The networking equipment company will grant initial purchasers an option to buy an additional $300 million of the notes within 13 days of the initial closing. The notes will be guaranteed by Ciena's wholly-owned domestic subsidiaries that currently guarantee its existing 4.00% senior notes due 2030.
Ciena plans to use proceeds to repurchase up to $140 million of its common stock concurrently with the offering's pricing through privately negotiated transactions. The company will allocate approximately $1.14 billion to repay outstanding amounts under its existing term loan facility and related fees. Remaining proceeds will fund general corporate purposes, including supply chain capacity investments.
The notes mature September 15, 2031, and will be convertible under specific conditions before June 15, 2031, then freely convertible until two trading days before maturity. Ciena may satisfy conversions with cash up to the principal amount, then cash, stock, or a combination for any excess conversion obligation.
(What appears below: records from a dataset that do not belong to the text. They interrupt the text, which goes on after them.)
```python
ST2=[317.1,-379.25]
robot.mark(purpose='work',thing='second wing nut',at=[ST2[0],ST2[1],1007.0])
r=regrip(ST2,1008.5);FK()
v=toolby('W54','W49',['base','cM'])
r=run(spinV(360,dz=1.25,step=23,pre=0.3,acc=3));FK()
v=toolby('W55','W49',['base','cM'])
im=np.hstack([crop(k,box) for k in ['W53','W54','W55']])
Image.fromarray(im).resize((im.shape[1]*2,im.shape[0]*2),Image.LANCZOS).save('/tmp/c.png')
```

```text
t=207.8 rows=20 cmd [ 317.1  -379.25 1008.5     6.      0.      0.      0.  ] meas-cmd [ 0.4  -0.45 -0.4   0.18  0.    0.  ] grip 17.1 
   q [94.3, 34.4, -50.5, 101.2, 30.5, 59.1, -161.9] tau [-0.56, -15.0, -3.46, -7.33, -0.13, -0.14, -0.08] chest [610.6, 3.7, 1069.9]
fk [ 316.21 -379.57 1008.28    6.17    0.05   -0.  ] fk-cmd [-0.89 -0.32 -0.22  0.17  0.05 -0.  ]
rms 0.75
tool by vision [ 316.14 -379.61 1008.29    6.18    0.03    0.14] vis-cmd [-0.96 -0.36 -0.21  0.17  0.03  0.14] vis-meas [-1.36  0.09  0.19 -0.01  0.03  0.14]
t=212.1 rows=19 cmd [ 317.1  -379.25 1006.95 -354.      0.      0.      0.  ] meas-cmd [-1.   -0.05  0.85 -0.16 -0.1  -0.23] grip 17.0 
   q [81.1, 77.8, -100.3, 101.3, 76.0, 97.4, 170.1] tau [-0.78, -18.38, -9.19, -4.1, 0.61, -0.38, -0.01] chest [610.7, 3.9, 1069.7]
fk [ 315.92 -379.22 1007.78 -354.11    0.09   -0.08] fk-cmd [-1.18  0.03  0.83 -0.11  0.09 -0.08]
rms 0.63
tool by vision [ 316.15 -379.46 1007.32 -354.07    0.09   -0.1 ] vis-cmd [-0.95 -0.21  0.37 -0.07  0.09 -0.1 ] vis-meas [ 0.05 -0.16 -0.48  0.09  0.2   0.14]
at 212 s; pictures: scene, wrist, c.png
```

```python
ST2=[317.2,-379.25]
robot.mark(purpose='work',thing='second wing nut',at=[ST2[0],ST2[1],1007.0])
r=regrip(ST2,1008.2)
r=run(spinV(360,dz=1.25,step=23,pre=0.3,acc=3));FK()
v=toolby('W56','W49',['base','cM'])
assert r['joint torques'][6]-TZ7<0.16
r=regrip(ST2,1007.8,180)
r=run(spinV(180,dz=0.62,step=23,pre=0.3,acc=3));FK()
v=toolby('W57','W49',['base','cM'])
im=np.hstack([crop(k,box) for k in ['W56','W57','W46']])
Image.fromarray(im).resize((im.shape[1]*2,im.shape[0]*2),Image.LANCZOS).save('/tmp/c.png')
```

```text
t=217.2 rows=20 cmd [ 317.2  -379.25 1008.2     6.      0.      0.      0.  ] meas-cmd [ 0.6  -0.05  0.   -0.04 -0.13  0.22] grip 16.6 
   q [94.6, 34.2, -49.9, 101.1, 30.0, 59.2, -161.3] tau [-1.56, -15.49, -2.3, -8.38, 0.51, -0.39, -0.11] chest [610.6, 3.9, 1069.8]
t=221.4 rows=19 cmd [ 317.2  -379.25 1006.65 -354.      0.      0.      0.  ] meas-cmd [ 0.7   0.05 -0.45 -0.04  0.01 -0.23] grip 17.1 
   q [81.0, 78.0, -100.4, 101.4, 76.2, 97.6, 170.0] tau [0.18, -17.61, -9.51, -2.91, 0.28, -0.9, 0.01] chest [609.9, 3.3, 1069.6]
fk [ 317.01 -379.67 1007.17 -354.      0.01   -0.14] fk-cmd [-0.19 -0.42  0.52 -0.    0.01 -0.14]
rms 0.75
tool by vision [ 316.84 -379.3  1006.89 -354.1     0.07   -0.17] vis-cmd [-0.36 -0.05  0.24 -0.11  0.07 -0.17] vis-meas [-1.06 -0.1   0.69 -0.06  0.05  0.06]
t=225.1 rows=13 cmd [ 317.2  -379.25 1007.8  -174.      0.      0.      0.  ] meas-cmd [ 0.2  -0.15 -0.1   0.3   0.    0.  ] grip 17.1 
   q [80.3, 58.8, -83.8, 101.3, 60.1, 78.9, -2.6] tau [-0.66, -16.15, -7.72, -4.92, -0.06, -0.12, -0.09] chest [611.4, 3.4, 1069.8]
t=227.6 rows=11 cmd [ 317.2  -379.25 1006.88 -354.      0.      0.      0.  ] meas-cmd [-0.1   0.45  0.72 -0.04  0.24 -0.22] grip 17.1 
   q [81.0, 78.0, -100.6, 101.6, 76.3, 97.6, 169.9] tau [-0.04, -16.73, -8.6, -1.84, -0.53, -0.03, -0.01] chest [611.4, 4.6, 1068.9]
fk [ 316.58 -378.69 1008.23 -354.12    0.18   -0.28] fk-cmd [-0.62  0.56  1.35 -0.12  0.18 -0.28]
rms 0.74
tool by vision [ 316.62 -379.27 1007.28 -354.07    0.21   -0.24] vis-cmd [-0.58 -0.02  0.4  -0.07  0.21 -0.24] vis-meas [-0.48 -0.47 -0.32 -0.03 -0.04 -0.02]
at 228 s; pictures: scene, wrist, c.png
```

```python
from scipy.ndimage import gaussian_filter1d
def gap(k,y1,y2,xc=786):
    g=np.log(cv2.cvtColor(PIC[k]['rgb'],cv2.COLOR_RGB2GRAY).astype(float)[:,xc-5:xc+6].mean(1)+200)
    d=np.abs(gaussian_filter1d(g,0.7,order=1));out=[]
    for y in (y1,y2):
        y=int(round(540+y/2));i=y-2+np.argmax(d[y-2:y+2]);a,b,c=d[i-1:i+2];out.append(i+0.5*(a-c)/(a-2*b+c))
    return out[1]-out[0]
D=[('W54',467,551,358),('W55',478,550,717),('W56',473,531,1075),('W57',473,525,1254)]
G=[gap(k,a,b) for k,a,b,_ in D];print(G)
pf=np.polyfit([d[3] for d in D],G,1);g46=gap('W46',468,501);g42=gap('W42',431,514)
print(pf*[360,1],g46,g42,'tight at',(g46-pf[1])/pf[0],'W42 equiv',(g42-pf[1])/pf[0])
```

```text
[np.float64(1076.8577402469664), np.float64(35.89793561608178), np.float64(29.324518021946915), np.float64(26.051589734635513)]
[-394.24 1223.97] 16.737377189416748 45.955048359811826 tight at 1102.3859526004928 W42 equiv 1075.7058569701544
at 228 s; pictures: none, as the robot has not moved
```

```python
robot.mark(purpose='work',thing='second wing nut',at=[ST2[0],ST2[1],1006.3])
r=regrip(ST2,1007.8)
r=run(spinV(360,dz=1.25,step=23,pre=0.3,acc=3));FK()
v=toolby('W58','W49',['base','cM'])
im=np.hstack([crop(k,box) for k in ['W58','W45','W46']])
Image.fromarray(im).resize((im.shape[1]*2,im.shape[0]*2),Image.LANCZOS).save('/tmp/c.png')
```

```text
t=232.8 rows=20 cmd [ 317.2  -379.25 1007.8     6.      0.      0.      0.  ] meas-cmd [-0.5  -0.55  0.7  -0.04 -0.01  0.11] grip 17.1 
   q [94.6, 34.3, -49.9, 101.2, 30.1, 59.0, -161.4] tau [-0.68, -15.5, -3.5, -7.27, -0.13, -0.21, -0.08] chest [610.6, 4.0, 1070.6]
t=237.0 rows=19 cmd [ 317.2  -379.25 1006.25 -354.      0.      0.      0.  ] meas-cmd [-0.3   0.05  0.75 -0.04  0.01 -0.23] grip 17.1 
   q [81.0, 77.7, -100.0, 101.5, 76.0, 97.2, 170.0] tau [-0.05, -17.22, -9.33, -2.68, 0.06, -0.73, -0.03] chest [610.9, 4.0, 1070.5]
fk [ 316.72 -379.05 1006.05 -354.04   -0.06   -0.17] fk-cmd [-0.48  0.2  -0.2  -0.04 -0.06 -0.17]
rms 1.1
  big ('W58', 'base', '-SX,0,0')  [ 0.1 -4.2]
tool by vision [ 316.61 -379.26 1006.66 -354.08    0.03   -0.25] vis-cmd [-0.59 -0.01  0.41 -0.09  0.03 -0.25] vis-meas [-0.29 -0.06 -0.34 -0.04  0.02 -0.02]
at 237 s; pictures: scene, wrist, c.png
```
The company cannot redeem the notes before September 20, 2029, except for cleanup redemptions when less than 10% of the original principal remains outstanding. After September 20, 2029, Ciena may redeem the notes in whole or part under certain conditions.
Ciena expects to enter convertible note hedge transactions with initial purchasers or affiliates to reduce potential dilution from the notes. The company will simultaneously execute warrant transactions related to the same number of shares, which could have dilutive effects if Ciena's stock price exceeds the warrant strike price.
The offering is being conducted under Rule 144A of the Securities Act of 1933 and has not been registered with the Securities and Exchange Commission.